The excess of the purchase price received over the value of all assets is considered goodwill and taxed at capital gains rates.

In a stock sale, the seller is selling their stock in the business and any gain is taxed at capital gains rates.

If your business is a partnership (usually LLCs) or S-corporations (an LLC or Inc.) the gain will flow to you individually as a business owner and be reported on your personal tax return. If your business is a C-Corporation, the company itself will report and pay the tax on gain.

4. Who should you work with in selling your business? Accountant, attorney, broker?

All of the above! It is extremely important to have both your accountant and attorney involved from the beginning. A good business broker can connect you with potential buyers. You will also want your wealth manager or financial adviser involved from the beginning. They can plan how the proceeds will be invested and help you ensure you’re making the best decisions for your financial future.

5. What is a business valuation?

A business valuation is a process in which a professional business evaluator or CPA specializing in business valuation helps assess the fair value of your business. There are various methods for valuing a business, and which one is used for your business will depend on your industry and the reason for the valuation. Generally, no matter which method is used, the CPA or evaluator may analyze the company’s management/capital structure, the market value of assets it owns, and its prospects for future earnings. As the business owner, you will need to provide financial statements, including the income statement and balance sheet.

6. What documents will you need for the process of selling your business?

Typically, a buyer will go through what is called “due diligence.” During this process, the buyer will want to see such documents as financial records, customer lists and prior years’ tax returns. Buyers typically focus on the income statement and how the business has been doing over the past 12 months, as well as over the past 3-5 years. Often, a business valuation is provided to demonstrate the value of the business being sold.

7. How should you handle the profits from selling your business? How do you offset capital gains on the sale of a business?

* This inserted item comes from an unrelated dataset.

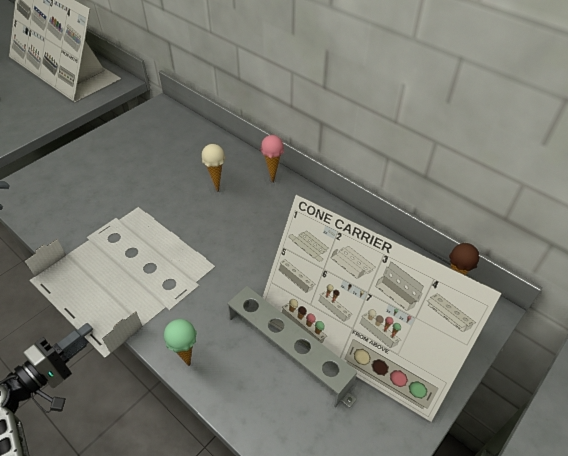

The primary source of income for a business owner normally comes from profit generated by the business. Once a sale is complete, this income will need to be replaced by investment returns generated from the sale proceeds. It is critical that the business owner work with a financial professional to determine the proper investment strategy to fund ongoing income needs and other financial goals. Part of that planning process is to minimize taxes from the transaction by structuring the purchase price allocation to minimize current-year taxes. Additionally, a financial professional would optimize the income stream for efficient tax treatment going forward.

8. How can you best plan for a business transition?

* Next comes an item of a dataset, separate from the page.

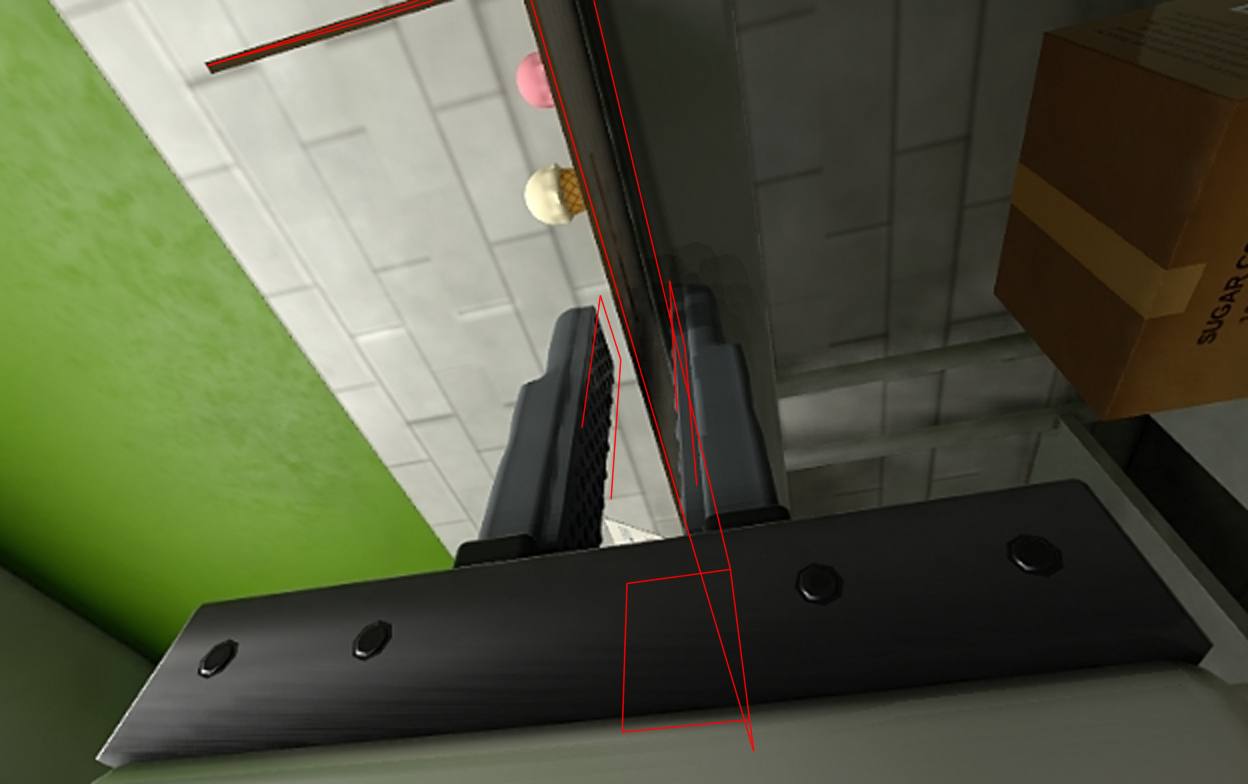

The first step is to work with your accounting professional and financial professional to determine an initial estimate of a valuation and consider whether that sales price would be sufficient to fund your ongoing financial needs. Next, this same coordinated team should work to position the company in the most favorable light to a potential buyer and establish a fair valuation. This would include a thorough analysis of the financials for pro forma adjustments that would highlight the true profitability and value to a new owner. This should all be done before any engagement with potential buyers in the deal process.

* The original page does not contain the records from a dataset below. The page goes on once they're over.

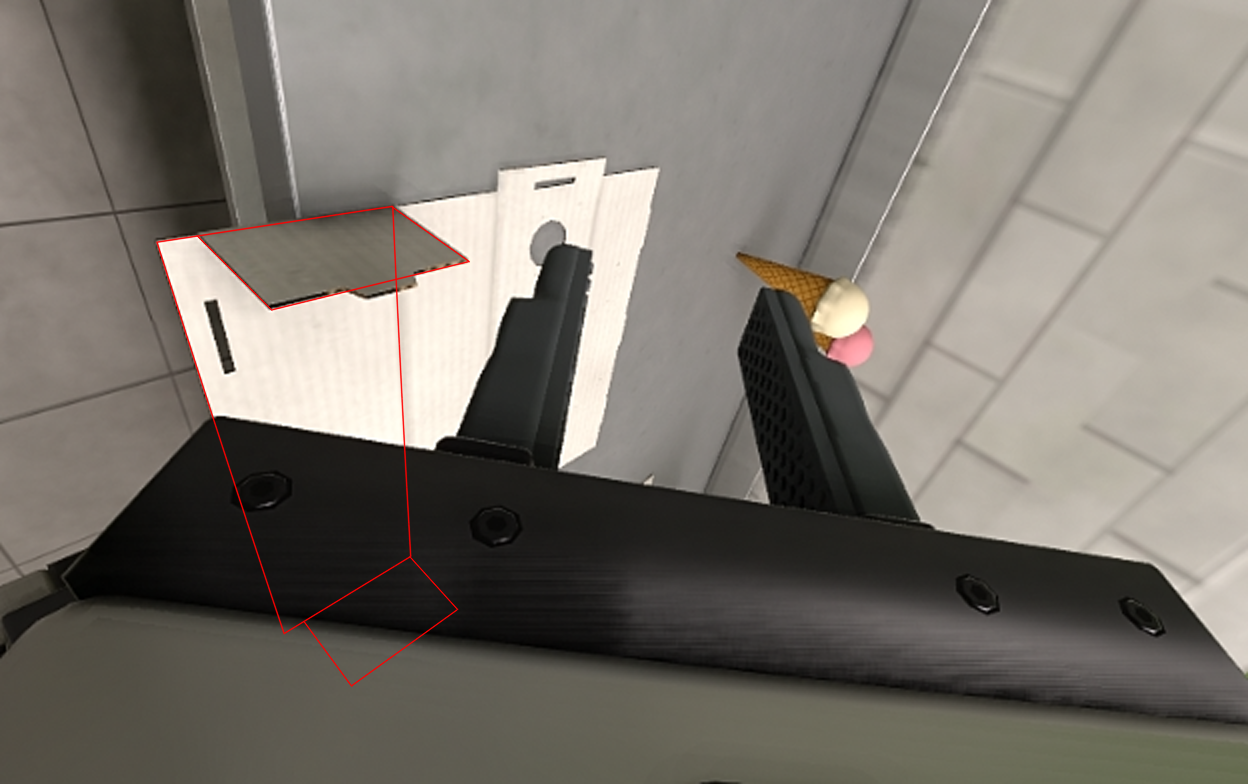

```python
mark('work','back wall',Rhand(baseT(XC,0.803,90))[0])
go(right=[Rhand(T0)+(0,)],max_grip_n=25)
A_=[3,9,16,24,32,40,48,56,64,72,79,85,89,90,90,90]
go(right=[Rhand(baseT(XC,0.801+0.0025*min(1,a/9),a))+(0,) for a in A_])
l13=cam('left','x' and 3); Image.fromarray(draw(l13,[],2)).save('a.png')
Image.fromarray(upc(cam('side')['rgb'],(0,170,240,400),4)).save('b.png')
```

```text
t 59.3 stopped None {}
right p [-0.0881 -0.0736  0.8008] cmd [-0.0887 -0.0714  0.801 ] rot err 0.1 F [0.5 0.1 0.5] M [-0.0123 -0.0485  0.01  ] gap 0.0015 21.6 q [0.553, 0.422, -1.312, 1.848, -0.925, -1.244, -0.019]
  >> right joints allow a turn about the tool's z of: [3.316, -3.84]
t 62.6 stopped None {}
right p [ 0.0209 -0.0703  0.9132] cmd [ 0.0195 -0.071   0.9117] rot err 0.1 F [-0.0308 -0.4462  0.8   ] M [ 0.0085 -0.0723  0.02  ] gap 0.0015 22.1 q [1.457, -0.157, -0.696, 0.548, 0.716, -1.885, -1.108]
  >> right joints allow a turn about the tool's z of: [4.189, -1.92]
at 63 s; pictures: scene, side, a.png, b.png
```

9. What are elements of a successful business succession plan?

In general, succession planning should be a part of a strategic plan that’s reviewed on a regular basis. This would include keeping a list of potential suitors and evaluating the strength of the management team for the potential of a management buyout.

Additionally, you should monitor comparable transactions and valuations for similar businesses to determine the best timing for succession. As you work out terms with a buyer, the actual succession process to the new owner should be negotiated by your professional transaction team.